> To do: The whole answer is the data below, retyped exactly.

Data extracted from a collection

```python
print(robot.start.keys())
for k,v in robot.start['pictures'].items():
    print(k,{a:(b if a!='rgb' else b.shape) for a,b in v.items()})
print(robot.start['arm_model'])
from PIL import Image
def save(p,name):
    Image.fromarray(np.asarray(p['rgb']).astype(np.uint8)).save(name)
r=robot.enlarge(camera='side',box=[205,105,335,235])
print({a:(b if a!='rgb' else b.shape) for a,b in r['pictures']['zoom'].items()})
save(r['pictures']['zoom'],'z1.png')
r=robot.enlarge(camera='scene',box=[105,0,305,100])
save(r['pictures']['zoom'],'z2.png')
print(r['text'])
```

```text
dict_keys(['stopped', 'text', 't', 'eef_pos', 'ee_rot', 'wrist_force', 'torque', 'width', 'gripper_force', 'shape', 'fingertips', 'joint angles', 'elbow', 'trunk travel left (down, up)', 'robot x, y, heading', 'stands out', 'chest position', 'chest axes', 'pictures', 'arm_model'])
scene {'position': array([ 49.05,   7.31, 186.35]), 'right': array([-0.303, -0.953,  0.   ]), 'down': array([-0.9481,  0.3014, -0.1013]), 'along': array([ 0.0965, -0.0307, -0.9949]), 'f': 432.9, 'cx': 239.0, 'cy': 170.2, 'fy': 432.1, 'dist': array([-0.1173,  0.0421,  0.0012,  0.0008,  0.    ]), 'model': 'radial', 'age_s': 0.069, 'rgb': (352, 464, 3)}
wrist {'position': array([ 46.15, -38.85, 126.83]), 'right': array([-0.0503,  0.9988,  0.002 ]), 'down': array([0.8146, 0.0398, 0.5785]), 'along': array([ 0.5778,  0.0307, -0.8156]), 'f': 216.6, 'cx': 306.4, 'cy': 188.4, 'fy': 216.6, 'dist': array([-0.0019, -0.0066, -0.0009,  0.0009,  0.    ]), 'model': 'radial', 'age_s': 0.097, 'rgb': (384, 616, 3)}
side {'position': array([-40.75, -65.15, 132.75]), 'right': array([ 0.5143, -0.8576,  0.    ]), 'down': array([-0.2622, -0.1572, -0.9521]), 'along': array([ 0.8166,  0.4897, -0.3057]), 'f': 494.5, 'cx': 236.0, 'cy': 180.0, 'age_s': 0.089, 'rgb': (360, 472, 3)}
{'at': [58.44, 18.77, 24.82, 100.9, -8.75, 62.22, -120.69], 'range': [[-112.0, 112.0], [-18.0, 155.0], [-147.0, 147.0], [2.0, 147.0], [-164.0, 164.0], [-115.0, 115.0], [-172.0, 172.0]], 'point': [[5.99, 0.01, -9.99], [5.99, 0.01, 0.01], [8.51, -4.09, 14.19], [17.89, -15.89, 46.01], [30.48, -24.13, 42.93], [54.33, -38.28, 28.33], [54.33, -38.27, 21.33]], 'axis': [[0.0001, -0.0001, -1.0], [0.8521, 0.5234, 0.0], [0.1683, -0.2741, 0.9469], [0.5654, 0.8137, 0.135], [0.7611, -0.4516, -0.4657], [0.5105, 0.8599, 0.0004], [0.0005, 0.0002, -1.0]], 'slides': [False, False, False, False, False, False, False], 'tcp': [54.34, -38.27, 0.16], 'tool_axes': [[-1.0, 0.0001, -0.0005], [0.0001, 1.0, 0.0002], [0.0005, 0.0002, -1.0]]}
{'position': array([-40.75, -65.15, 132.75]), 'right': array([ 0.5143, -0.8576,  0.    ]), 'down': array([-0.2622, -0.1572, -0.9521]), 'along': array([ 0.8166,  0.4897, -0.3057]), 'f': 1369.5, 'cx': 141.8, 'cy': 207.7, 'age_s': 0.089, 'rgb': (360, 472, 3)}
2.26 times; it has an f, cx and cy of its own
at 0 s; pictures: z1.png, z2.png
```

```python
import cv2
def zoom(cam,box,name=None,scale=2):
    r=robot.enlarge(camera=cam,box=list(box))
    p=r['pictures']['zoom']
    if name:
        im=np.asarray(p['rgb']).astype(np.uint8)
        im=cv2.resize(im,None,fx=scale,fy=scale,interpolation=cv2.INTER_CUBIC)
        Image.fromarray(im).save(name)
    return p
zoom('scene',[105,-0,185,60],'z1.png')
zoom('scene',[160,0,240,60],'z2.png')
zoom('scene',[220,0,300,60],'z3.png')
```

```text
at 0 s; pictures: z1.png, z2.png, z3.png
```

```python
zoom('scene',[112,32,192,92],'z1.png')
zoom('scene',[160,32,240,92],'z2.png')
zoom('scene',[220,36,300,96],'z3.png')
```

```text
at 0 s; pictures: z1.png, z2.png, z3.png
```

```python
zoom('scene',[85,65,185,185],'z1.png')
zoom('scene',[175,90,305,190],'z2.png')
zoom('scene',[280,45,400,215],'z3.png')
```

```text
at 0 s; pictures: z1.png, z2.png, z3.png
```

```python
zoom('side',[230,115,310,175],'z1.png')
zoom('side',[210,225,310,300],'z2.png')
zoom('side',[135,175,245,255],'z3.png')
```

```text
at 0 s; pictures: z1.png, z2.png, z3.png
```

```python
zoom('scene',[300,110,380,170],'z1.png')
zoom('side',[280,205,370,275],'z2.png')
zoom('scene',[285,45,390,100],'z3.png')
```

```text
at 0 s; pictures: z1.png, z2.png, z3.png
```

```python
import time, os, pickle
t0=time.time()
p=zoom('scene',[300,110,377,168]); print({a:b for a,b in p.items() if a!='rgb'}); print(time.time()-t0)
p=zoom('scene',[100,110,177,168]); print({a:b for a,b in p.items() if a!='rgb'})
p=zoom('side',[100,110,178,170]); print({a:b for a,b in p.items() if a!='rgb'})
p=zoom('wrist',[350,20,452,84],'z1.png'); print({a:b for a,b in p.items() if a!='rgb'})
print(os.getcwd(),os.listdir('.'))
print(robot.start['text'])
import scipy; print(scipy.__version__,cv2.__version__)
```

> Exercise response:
```python
print(robot.start.keys())
for k,v in robot.start['pictures'].items():
    print(k,{a:(b if a!='rgb' else b.shape) for a,b in v.items()})
print(robot.start['arm_model'])
from PIL import Image
def save(p,name):
    Image.fromarray(np.asarray(p['rgb']).astype(np.uint8)).save(name)
r=robot.enlarge(camera='side',box=[205,105,335,235])
print({a:(b if a!='rgb' else b.shape) for a,b in r['pictures']['zoom'].items()})
save(r['pictures']['zoom'],'z1.png')
r=robot.enlarge(camera='scene',box=[105,0,305,100])
save(r['pictures']['zoom'],'z2.png')
print(r['text'])
```

```text
dict_keys(['stopped', 'text', 't', 'eef_pos', 'ee_rot', 'wrist_force', 'torque', 'width', 'gripper_force', 'shape', 'fingertips', 'joint angles', 'elbow', 'trunk travel left (down, up)', 'robot x, y, heading', 'stands out', 'chest position', 'chest axes', 'pictures', 'arm_model'])
scene {'position': array([ 49.05,   7.31, 186.35]), 'right': array([-0.303, -0.953,  0.   ]), 'down': array([-0.9481,  0.3014, -0.1013]), 'along': array([ 0.0965, -0.0307, -0.9949]), 'f': 432.9, 'cx': 239.0, 'cy': 170.2, 'fy': 432.1, 'dist': array([-0.1173,  0.0421,  0.0012,  0.0008,  0.    ]), 'model': 'radial', 'age_s': 0.069, 'rgb': (352, 464, 3)}
wrist {'position': array([ 46.15, -38.85, 126.83]), 'right': array([-0.0503,  0.9988,  0.002 ]), 'down': array([0.8146, 0.0398, 0.5785]), 'along': array([ 0.5778,  0.0307, -0.8156]), 'f': 216.6, 'cx': 306.4, 'cy': 188.4, 'fy': 216.6, 'dist': array([-0.0019, -0.0066, -0.0009,  0.0009,  0.    ]), 'model': 'radial', 'age_s': 0.097, 'rgb': (384, 616, 3)}
side {'position': array([-40.75, -65.15, 132.75]), 'right': array([ 0.5143, -0.8576,  0.    ]), 'down': array([-0.2622, -0.1572, -0.9521]), 'along': array([ 0.8166,  0.4897, -0.3057]), 'f': 494.5, 'cx': 236.0, 'cy': 180.0, 'age_s': 0.089, 'rgb': (360, 472, 3)}
{'at': [58.44, 18.77, 24.82, 100.9, -8.75, 62.22, -120.69], 'range': [[-112.0, 112.0], [-18.0, 155.0], [-147.0, 147.0], [2.0, 147.0], [-164.0, 164.0], [-115.0, 115.0], [-172.0, 172.0]], 'point': [[5.99, 0.01, -9.99], [5.99, 0.01, 0.01], [8.51, -4.09, 14.19], [17.89, -15.89, 46.01], [30.48, -24.13, 42.93], [54.33, -38.28, 28.33], [54.33, -38.27, 21.33]], 'axis': [[0.0001, -0.0001, -1.0], [0.8521, 0.5234, 0.0], [0.1683, -0.2741, 0.9469], [0.5654, 0.8137, 0.135], [0.7611, -0.4516, -0.4657], [0.5105, 0.8599, 0.0004], [0.0005, 0.0002, -1.0]], 'slides': [False, False, False, False, False, False, False], 'tcp': [54.34, -38.27, 0.16], 'tool_axes': [[-1.0, 0.0001, -0.0005], [0.0001, 1.0, 0.0002], [0.0005, 0.0002, -1.0]]}
{'position': array([-40.75, -65.15, 132.75]), 'right': array([ 0.5143, -0.8576,  0.    ]), 'down': array([-0.2622, -0.1572, -0.9521]), 'along': array([ 0.8166,  0.4897, -0.3057]), 'f': 1369.5, 'cx': 141.8, 'cy': 207.7, 'age_s': 0.089, 'rgb': (360, 472, 3)}
2.26 times; it has an f, cx and cy of its own
at 0 s; pictures: z1.png, z2.png
```

```python
import cv2
def zoom(cam,box,name=None,scale=2):
    r=robot.enlarge(camera=cam,box=list(box))
    p=r['pictures']['zoom']
    if name:
        im=np.asarray(p['rgb']).astype(np.uint8)
        im=cv2.resize(im,None,fx=scale,fy=scale,interpolation=cv2.INTER_CUBIC)
        Image.fromarray(im).save(name)
    return p
zoom('scene',[105,-0,185,60],'z1.png')
zoom('scene',[160,0,240,60],'z2.png')
zoom('scene',[220,0,300,60],'z3.png')
```

```text
at 0 s; pictures: z1.png, z2.png, z3.png
```

```python
zoom('scene',[112,32,192,92],'z1.png')
zoom('scene',[160,32,240,92],'z2.png')
zoom('scene',[220,36,300,96],'z3.png')
```

```text
at 0 s; pictures: z1.png, z2.png, z3.png
```

```python
zoom('scene',[85,65,185,185],'z1.png')
zoom('scene',[175,90,305,190],'z2.png')
zoom('scene',[280,45,400,215],'z3.png')
```

```text
at 0 s; pictures: z1.png, z2.png, z3.png
```

```python
zoom('side',[230,115,310,175],'z1.png')
zoom('side',[210,225,310,300],'z2.png')
zoom('side',[135,175,245,255],'z3.png')
```

```text
at 0 s; pictures: z1.png, z2.png, z3.png
```

```python
zoom('scene',[300,110,380,170],'z1.png')
zoom('side',[280,205,370,275],'z2.png')
zoom('scene',[285,45,390,100],'z3.png')
```

```text
at 0 s; pictures: z1.png, z2.png, z3.png
```

```python
import time, os, pickle
t0=time.time()
p=zoom('scene',[300,110,377,168]); print({a:b for a,b in p.items() if a!='rgb'}); print(time.time()-t0)
p=zoom('scene',[100,110,177,168]); print({a:b for a,b in p.items() if a!='rgb'})
p=zoom('side',[100,110,178,170]); print({a:b for a,b in p.items() if a!='rgb'})
p=zoom('wrist',[350,20,452,84],'z1.png'); print({a:b for a,b in p.items() if a!='rgb'})
print(os.getcwd(),os.listdir('.'))
print(robot.start['text'])
import scipy; print(scipy.__version__,cv2.__version__)
```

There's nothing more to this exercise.